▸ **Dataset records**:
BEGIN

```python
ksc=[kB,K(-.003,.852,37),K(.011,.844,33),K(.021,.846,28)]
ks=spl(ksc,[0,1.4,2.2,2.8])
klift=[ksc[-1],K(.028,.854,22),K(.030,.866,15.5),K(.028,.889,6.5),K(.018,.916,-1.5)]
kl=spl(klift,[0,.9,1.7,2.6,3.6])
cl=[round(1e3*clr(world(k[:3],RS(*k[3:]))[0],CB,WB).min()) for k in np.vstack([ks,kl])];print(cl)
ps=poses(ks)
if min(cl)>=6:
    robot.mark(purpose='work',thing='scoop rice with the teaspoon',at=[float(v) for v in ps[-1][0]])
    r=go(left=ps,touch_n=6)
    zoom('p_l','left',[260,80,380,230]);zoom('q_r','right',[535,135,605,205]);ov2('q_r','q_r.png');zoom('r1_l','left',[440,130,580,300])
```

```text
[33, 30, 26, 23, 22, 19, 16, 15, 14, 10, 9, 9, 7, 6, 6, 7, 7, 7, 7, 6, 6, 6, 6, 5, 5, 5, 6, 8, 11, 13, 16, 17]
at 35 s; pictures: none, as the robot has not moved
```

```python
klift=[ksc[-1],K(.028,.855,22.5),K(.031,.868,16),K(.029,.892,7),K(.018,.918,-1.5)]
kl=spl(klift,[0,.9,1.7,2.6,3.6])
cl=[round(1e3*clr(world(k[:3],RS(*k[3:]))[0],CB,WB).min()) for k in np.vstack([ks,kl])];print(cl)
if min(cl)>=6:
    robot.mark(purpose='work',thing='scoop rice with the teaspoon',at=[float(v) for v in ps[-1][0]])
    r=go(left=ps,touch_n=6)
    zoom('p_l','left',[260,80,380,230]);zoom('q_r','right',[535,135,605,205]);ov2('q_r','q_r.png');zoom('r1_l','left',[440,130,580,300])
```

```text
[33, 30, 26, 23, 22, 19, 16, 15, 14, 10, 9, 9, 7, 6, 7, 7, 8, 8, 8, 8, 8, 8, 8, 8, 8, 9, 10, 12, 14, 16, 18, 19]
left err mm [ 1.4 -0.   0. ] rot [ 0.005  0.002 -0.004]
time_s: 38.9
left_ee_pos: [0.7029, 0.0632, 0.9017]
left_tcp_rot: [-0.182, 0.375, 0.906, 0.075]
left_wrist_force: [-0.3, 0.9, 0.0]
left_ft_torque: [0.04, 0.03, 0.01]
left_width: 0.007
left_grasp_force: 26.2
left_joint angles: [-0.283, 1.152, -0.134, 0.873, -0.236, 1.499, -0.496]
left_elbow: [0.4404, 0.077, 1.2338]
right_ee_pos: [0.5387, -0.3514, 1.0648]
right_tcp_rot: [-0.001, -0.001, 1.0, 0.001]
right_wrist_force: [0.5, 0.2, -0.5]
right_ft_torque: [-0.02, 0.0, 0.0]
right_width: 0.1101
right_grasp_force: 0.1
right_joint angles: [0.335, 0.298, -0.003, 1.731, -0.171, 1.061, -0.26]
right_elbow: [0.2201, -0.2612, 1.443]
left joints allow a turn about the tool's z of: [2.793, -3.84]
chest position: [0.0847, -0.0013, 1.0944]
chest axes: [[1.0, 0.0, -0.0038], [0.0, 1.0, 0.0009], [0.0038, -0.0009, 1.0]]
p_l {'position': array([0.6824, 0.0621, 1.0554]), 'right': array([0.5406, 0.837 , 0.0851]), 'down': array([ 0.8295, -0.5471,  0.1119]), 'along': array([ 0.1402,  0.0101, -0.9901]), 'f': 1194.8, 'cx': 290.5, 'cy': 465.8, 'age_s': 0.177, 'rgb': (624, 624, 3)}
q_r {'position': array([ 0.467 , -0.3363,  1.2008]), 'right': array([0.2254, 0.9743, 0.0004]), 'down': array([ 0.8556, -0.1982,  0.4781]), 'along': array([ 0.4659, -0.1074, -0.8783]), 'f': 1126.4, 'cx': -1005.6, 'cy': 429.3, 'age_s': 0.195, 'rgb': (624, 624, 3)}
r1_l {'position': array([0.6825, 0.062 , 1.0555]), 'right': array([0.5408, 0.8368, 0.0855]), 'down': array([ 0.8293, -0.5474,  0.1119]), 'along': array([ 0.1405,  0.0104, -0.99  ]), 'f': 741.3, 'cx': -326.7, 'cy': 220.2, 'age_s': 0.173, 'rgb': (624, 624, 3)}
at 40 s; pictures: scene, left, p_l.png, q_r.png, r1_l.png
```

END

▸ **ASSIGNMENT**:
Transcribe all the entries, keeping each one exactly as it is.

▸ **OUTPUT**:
```python
ksc=[kB,K(-.003,.852,37),K(.011,.844,33),K(.021,.846,28)]
ks=spl(ksc,[0,1.4,2.2,2.8])
klift=[ksc[-1],K(.028,.854,22),K(.030,.866,15.5),K(.028,.889,6.5),K(.018,.916,-1.5)]
kl=spl(klift,[0,.9,1.7,2.6,3.6])
cl=[round(1e3*clr(world(k[:3],RS(*k[3:]))[0],CB,WB).min()) for k in np.vstack([ks,kl])];print(cl)
ps=poses(ks)
if min(cl)>=6:
    robot.mark(purpose='work',thing='scoop rice with the teaspoon',at=[float(v) for v in ps[-1][0]])
    r=go(left=ps,touch_n=6)
    zoom('p_l','left',[260,80,380,230]);zoom('q_r','right',[535,135,605,205]);ov2('q_r','q_r.png');zoom('r1_l','left',[440,130,580,300])
```

```text
[33, 30, 26, 23, 22, 19, 16, 15, 14, 10, 9, 9, 7, 6, 6, 7, 7, 7, 7, 6, 6, 6, 6, 5, 5, 5, 6, 8, 11, 13, 16, 17]
at 35 s; pictures: none, as the robot has not moved
```

```python
klift=[ksc[-1],K(.028,.855,22.5),K(.031,.868,16),K(.029,.892,7),K(.018,.918,-1.5)]
kl=spl(klift,[0,.9,1.7,2.6,3.6])
cl=[round(1e3*clr(world(k[:3],RS(*k[3:]))[0],CB,WB).min()) for k in np.vstack([ks,kl])];print(cl)
if min(cl)>=6:
    robot.mark(purpose='work',thing='scoop rice with the teaspoon',at=[float(v) for v in ps[-1][0]])
    r=go(left=ps,touch_n=6)
    zoom('p_l','left',[260,80,380,230]);zoom('q_r','right',[535,135,605,205]);ov2('q_r','q_r.png');zoom('r1_l','left',[440,130,580,300])
```

```text
[33, 30, 26, 23, 22, 19, 16, 15, 14, 10, 9, 9, 7, 6, 7, 7, 8, 8, 8, 8, 8, 8, 8, 8, 8, 9, 10, 12, 14, 16, 18, 19]
left err mm [ 1.4 -0.   0. ] rot [ 0.005  0.002 -0.004]
time_s: 38.9
left_ee_pos: [0.7029, 0.0632, 0.9017]
left_tcp_rot: [-0.182, 0.375, 0.906, 0.075]
left_wrist_force: [-0.3, 0.9, 0.0]
left_ft_torque: [0.04, 0.03, 0.01]
left_width: 0.007
left_grasp_force: 26.2
left_joint angles: [-0.283, 1.152, -0.134, 0.873, -0.236, 1.499, -0.496]
left_elbow: [0.4404, 0.077, 1.2338]
right_ee_pos: [0.5387, -0.3514, 1.0648]
right_tcp_rot: [-0.001, -0.001, 1.0, 0.001]
right_wrist_force: [0.5, 0.2, -0.5]
right_ft_torque: [-0.02, 0.0, 0.0]
right_width: 0.1101
right_grasp_force: 0.1
right_joint angles: [0.335, 0.298, -0.003, 1.731, -0.171, 1.061, -0.26]
right_elbow: [0.2201, -0.2612, 1.443]
left joints allow a turn about the tool's z of: [2.793, -3.84]
chest position: [0.0847, -0.0013, 1.0944]
chest axes: [[1.0, 0.0, -0.0038], [0.0, 1.0, 0.0009], [0.0038, -0.0009, 1.0]]
p_l {'position': array([0.6824, 0.0621, 1.0554]), 'right': array([0.5406, 0.837 , 0.0851]), 'down': array([ 0.8295, -0.5471,  0.1119]), 'along': array([ 0.1402,  0.0101, -0.9901]), 'f': 1194.8, 'cx': 290.5, 'cy': 465.8, 'age_s': 0.177, 'rgb': (624, 624, 3)}
q_r {'position': array([ 0.467 , -0.3363,  1.2008]), 'right': array([0.2254, 0.9743, 0.0004]), 'down': array([ 0.8556, -0.1982,  0.4781]), 'along': array([ 0.4659, -0.1074, -0.8783]), 'f': 1126.4, 'cx': -1005.6, 'cy': 429.3, 'age_s': 0.195, 'rgb': (624, 624, 3)}
r1_l {'position': array([0.6825, 0.062 , 1.0555]), 'right': array([0.5408, 0.8368, 0.0855]), 'down': array([ 0.8293, -0.5474,  0.1119]), 'along': array([ 0.1405,  0.0104, -0.99  ]), 'f': 741.3, 'cx': -326.7, 'cy': 220.2, 'age_s': 0.173, 'rgb': (624, 624, 3)}
at 40 s; pictures: scene, left, p_l.png, q_r.png, r1_l.png
```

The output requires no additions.